Low’s Christmas is the religious album even heathens can love

The A.V. Club loves the holiday season, and we also love opening small doors and eating the stale chocolate lurking behind them. We’ve found a way to combine those things with our love of pop culture, and we’re hoping you’ll join us through the holiday to open one of our virtual doors and find out which holiday-themed entertainment we’re covering that day. This week’s theme: holiday classics, old and new.
Bands making Christmas albums is almost never a good idea—used CD bins (do such things still exist?) are littered with discs that somebody should have known better than to record and manufacture. Smash Mouth did one. William Hung did one. David Hasselhoff did one. The Brady Bunch did one. Carol Channing. Twisted Sister. Bad Religion just released one this year, for Christ’s sake, and they’re called Bad Religion. Some are good for a quick laugh, some might have a traditional song worth hearing, but most are just naked cash-ins—easy to record and foist on completists who have extra holiday cash in their pockets.
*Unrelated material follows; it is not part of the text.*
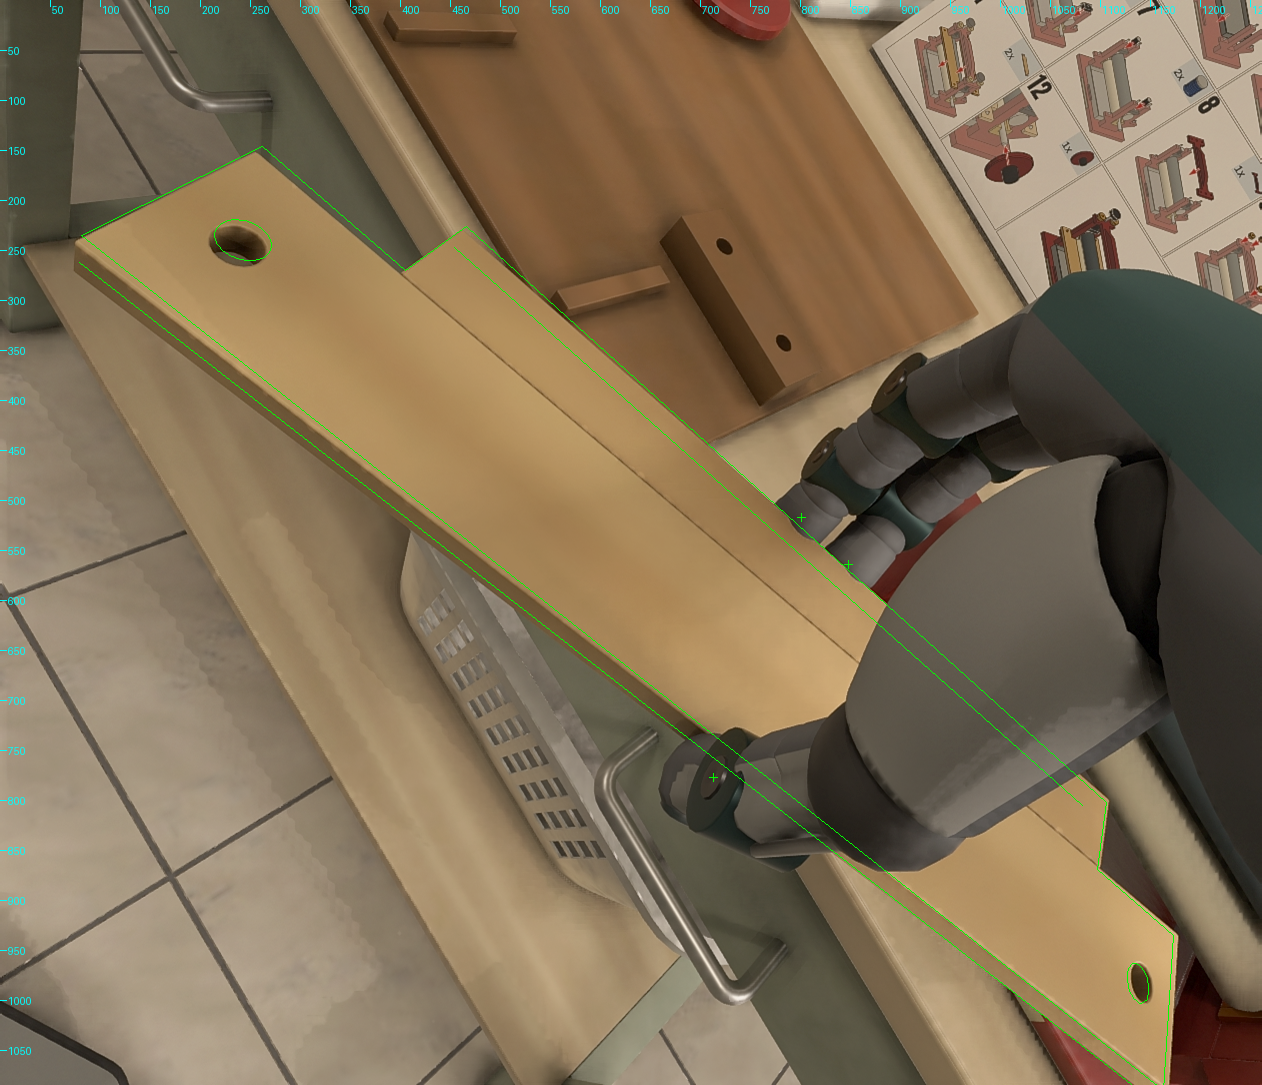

For the minimalist Minnesota trio Low, a Christmas album—1999’s appropriately titled Christmas—was something more, though. First off, Low was the rare publicly religious band to make its way into the blatantly secular world of indie-rock, where publicly being any kind of practicing Christian, and certainly practicing Mormons, is probably just slightly less acceptable than worshiping Satan. (Next rung down: Scientologists, though Beck seems to get a pass for keeping it sorta quiet—or maybe people just aren’t that interested in Beck anymore.)
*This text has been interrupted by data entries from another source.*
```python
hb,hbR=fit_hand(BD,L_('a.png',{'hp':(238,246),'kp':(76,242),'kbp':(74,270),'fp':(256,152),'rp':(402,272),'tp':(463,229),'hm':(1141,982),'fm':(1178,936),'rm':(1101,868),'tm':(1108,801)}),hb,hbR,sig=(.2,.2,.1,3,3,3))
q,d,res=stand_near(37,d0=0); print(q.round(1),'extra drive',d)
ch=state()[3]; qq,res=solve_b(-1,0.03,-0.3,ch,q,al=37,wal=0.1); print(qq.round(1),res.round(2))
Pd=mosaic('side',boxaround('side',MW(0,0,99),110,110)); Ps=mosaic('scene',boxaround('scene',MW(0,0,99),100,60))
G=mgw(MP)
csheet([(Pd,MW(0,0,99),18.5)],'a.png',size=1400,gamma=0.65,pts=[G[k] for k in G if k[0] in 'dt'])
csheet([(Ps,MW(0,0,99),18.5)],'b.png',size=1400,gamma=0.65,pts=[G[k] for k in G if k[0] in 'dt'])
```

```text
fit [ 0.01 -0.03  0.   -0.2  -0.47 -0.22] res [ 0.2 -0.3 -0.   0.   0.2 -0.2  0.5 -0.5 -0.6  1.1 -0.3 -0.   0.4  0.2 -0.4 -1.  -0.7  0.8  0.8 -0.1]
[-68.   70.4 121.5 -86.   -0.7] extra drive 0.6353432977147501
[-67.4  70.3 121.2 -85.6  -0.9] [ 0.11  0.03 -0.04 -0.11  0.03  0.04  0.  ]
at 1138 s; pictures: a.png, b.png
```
But here was Low, having just released the delicate yet thunderous Secret Name, putting forth a short disc of holiday songs—five originals and three covers. It was a beautifully earnest move from a band that had gained a following by playing slow and sad, who had wrung joy from some truly dark corners. In hindsight, maybe Christmas was a sort of turning point for the band, whose next album, 2001’s Things We Lost In The Fire, would feature some of its first songs that could be described as happy, though a very qualified kind of happy.
But back to the holiday. Christmas works not because two of its players—husband-and-wife Alan Sparhawk and Mimi Parker—are Mormon (bassist Zak Sally isn’t), or because Low fans were clamoring for new Christmas music (they probably weren’t), but because the actual songs are so goddamn good. (Wrong adjective?)
The genesis of Christmas actually goes back to 1997, when Low released a 7-inch single for the indelibly hip British record label Wurlitzer Jukebox, which was known for limited runs of droning beauty by the likes of Mogwai, Broadcast, and Stereolab. The A-side, “If You Were Born Today (Song For Little Baby Jesus)” isn’t some sort of blind Biblical devotion—it spins with the weirdness of its presentation, speculating that if Jesus were born now, he’d be murdered before he got a chance to do any good. (“We’d kill you by age 8,” goes the relevant lyric.) It’s certainly not the way to convince your Christian parents that this band is acceptable.